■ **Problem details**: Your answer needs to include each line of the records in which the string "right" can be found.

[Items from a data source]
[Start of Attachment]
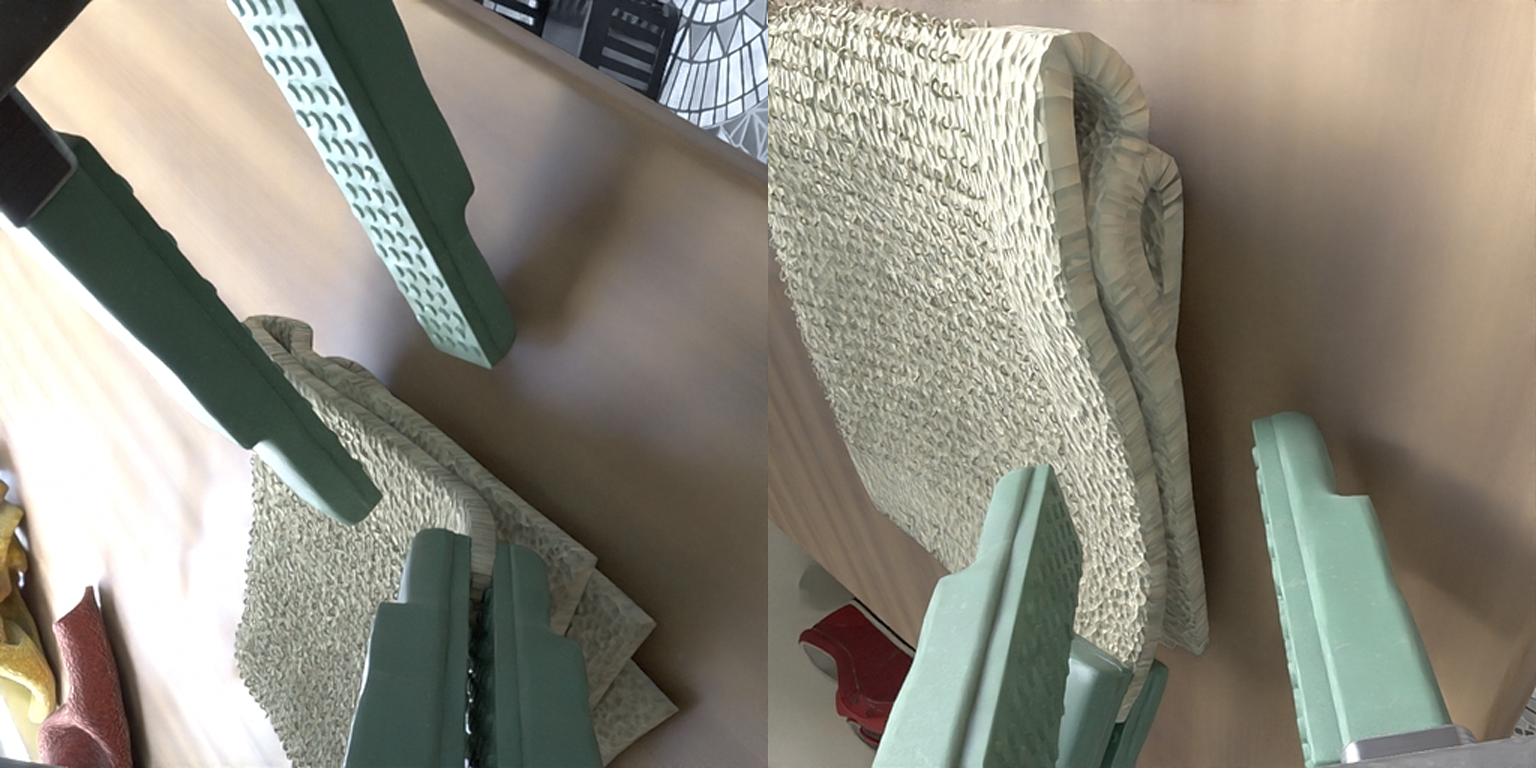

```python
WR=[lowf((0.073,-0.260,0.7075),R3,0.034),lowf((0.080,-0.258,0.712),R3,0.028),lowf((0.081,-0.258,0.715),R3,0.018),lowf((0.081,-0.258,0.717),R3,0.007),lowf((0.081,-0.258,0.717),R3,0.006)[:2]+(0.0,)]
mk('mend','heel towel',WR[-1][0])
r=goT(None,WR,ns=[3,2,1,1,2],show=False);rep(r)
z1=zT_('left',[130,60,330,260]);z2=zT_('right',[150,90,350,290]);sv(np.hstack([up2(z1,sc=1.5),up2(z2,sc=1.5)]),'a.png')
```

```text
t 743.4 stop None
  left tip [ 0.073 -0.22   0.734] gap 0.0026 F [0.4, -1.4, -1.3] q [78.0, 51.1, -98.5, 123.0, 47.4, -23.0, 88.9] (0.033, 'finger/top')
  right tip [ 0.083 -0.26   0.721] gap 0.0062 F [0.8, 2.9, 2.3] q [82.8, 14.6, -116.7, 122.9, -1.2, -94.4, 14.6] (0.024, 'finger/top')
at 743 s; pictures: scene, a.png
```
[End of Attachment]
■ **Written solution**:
z1=zT_('left',[130,60,330,260]);z2=zT_('right',[150,90,350,290]);sv(np.hstack([up2(z1,sc=1.5),up2(z2,sc=1.5)]),'a.png')
  right tip [ 0.083 -0.26   0.721] gap 0.0062 F [0.8, 2.9, 2.3] q [82.8, 14.6, -116.7, 122.9, -1.2, -94.4, 14.6] (0.024, 'finger/top')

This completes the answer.